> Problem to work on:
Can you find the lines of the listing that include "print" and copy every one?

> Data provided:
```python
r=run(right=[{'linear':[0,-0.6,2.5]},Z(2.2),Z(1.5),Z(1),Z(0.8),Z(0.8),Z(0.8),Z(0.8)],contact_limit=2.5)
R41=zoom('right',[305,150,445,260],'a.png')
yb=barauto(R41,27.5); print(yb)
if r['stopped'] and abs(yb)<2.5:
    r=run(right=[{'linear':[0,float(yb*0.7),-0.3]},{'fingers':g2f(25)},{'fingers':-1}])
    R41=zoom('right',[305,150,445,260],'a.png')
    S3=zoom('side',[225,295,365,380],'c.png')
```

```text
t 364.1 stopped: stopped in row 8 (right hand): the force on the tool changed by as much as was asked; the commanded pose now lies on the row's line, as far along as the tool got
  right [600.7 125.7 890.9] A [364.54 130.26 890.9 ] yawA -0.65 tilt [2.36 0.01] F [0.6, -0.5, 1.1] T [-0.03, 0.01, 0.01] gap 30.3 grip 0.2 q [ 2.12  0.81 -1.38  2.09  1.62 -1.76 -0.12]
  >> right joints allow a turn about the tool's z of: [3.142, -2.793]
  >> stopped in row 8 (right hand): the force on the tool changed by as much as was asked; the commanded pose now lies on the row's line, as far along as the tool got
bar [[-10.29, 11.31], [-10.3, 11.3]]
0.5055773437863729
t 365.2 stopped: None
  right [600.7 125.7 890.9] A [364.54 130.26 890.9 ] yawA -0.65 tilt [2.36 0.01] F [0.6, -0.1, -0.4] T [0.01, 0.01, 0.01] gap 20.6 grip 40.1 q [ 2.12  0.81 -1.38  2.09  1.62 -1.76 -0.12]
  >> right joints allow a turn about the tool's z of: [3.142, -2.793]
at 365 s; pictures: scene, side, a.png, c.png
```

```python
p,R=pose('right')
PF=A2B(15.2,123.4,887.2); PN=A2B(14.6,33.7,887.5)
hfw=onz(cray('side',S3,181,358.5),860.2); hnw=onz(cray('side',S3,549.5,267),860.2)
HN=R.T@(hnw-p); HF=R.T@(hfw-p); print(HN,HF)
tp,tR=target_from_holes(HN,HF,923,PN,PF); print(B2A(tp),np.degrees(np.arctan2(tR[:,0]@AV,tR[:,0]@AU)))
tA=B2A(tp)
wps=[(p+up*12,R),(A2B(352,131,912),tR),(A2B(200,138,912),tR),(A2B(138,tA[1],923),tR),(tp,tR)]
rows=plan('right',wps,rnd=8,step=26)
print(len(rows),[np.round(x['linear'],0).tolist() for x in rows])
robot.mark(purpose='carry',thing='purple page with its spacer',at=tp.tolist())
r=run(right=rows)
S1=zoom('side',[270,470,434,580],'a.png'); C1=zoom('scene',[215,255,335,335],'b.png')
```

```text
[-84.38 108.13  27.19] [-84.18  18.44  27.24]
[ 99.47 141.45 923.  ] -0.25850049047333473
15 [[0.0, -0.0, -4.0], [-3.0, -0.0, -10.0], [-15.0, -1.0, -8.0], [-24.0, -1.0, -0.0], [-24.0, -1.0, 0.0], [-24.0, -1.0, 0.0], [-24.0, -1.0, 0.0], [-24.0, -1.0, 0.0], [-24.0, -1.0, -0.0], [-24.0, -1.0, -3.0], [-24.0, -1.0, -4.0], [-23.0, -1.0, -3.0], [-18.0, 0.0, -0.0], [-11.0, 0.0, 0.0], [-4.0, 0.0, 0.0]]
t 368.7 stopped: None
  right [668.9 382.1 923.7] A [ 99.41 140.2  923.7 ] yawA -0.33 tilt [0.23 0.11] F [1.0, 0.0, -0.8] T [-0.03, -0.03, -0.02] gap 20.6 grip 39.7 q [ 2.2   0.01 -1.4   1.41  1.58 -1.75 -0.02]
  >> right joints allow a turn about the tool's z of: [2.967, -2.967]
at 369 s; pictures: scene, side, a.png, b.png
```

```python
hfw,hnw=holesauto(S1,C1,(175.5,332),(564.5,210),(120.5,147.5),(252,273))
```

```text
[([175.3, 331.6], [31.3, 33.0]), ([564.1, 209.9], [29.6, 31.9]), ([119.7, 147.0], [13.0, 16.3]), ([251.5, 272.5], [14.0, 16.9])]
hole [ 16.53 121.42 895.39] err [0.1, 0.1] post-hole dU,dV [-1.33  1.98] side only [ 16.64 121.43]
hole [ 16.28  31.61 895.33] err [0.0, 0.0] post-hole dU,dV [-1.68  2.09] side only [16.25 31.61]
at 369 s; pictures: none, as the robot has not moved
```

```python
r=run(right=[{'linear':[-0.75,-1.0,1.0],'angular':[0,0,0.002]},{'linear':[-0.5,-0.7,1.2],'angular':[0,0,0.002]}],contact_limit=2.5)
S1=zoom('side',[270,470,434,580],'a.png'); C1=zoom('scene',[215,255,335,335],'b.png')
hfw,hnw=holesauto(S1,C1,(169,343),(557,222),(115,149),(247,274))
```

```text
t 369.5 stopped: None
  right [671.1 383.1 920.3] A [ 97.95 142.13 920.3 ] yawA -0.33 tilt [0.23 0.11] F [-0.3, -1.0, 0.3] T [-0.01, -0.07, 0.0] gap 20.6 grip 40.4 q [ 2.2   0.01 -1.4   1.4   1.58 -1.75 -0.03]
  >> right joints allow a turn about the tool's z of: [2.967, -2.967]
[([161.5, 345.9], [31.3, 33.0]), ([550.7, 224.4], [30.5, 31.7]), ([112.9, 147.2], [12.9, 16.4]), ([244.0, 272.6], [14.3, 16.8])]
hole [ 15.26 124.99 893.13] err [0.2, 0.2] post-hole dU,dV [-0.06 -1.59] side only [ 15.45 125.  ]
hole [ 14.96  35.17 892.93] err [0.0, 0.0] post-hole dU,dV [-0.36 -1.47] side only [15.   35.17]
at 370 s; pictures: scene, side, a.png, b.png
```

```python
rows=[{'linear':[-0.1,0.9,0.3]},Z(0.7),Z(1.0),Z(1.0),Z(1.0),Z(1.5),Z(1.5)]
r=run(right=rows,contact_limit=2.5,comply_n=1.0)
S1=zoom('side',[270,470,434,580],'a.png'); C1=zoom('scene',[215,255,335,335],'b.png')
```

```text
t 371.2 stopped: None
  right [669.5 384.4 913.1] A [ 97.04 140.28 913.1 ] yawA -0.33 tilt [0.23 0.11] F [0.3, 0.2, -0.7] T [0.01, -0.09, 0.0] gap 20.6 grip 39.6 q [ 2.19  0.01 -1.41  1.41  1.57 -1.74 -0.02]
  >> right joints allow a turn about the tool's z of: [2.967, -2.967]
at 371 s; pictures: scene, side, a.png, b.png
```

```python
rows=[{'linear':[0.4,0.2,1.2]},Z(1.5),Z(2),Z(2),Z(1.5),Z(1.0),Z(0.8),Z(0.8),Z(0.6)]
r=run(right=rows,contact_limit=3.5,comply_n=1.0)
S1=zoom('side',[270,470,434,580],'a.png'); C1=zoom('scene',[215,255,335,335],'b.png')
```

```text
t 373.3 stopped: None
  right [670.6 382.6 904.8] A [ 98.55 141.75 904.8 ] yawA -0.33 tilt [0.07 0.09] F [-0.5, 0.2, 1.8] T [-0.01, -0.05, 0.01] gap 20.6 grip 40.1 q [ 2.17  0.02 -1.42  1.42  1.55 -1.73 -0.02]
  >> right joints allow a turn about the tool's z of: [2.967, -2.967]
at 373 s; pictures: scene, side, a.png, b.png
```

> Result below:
yb=barauto(R41,27.5); print(yb)
HN=R.T@(hnw-p); HF=R.T@(hfw-p); print(HN,HF)
tp,tR=target_from_holes(HN,HF,923,PN,PF); print(B2A(tp),np.degrees(np.arctan2(tR[:,0]@AV,tR[:,0]@AU)))
print(len(rows),[np.round(x['linear'],0).tolist() for x in rows])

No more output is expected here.